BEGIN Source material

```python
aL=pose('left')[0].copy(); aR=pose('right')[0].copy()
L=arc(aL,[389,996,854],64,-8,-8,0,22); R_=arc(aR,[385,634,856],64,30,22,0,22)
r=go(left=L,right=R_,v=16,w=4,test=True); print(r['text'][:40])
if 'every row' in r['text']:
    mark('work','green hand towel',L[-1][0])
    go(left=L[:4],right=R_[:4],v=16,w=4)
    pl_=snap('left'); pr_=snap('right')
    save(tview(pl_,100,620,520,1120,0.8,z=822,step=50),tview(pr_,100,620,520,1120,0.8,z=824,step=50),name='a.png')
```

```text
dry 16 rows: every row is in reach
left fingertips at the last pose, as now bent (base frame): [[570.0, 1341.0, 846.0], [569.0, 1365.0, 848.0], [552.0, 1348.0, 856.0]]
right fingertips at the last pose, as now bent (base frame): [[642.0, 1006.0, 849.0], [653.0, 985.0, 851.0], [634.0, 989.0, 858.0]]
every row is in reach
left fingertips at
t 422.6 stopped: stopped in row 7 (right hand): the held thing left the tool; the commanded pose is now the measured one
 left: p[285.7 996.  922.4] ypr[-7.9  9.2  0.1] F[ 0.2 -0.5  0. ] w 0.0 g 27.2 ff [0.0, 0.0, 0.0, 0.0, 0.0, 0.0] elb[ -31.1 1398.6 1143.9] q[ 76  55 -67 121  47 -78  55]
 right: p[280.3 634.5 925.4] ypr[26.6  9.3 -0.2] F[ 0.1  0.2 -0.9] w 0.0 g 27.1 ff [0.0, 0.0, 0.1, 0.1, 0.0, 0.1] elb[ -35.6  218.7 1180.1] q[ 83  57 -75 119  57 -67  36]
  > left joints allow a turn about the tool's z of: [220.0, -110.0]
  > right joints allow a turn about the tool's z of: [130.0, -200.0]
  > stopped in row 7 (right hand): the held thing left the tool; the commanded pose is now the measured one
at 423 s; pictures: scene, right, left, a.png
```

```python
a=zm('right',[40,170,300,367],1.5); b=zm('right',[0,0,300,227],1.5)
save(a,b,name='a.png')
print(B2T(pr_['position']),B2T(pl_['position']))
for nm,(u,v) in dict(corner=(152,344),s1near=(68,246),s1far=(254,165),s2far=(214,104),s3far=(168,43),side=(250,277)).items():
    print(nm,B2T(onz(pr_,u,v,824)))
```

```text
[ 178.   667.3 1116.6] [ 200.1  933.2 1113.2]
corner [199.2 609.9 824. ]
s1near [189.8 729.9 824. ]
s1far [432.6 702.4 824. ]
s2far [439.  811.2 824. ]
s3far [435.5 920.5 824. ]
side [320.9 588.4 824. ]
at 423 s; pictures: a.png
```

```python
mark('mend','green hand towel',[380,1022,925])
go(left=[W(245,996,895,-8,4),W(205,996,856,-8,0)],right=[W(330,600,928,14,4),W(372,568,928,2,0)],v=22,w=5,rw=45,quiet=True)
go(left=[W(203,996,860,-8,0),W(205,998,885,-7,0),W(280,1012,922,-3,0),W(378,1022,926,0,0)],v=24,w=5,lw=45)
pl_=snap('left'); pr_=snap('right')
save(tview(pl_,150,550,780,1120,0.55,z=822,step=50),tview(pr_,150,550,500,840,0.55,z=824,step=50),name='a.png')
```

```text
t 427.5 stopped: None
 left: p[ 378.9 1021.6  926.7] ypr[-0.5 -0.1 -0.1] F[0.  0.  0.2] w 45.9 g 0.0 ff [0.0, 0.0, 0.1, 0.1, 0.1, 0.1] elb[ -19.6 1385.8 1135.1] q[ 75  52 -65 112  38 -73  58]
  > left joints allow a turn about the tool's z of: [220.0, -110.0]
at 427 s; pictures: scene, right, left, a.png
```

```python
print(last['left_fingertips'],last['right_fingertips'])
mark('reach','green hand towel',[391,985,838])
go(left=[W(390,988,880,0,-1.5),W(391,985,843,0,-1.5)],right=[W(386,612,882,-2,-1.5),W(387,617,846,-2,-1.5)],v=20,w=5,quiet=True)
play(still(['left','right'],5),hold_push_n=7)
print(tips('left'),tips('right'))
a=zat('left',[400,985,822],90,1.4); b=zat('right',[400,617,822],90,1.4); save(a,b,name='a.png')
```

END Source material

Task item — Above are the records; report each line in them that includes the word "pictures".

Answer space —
at 423 s; pictures: scene, right, left, a.png
at 423 s; pictures: a.png
at 427 s; pictures: scene, right, left, a.png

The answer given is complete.